EL ALIADO OLVIDADO CONTRA LA SARCOPENIA

Con el paso de los años, mantener la fuerza en piernas y brazos se vuelve esencial para conservar la independencia y la calidad de vida. Aunque el ejercicio sigue siendo fundamental, la alimentación juega un papel igual de importante, especialmente cuando se trata de prevenir la pérdida de masa muscular asociada a la edad. Este proceso, conocido como sarcopenia, no solo depende del movimiento, sino también de un adecuado consumo de proteínas de calidad.
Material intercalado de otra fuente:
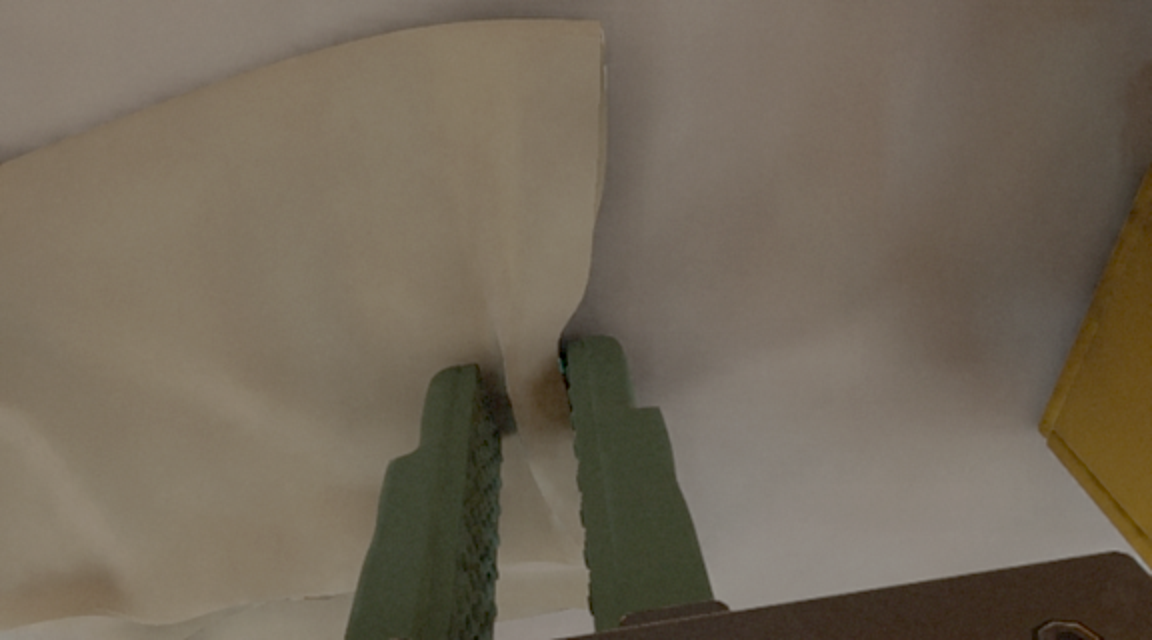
En este contexto, el queso se presenta como un alimento valioso que muchas veces se evita por miedo a su contenido graso. Sin embargo, cuando se elige correctamente, puede convertirse en un aliado clave. Su riqueza en proteínas de alto valor biológico, junto con aminoácidos esenciales como la leucina, contribuye a estimular la formación de músculo. Además, aporta calcio, fósforo y vitamina B12, nutrientes que apoyan tanto la salud ósea como el buen funcionamiento del sistema nervioso.

La clave está en seleccionar el tipo de queso adecuado y consumirlo de forma equilibrada. Los quesos frescos suelen ser más ligeros y aptos para el consumo diario, mientras que los curados pueden utilizarse estratégicamente por su mayor concentración de nutrientes. A continuación, se presentan dos recetas sencillas que ayudan a incorporar el queso de manera saludable.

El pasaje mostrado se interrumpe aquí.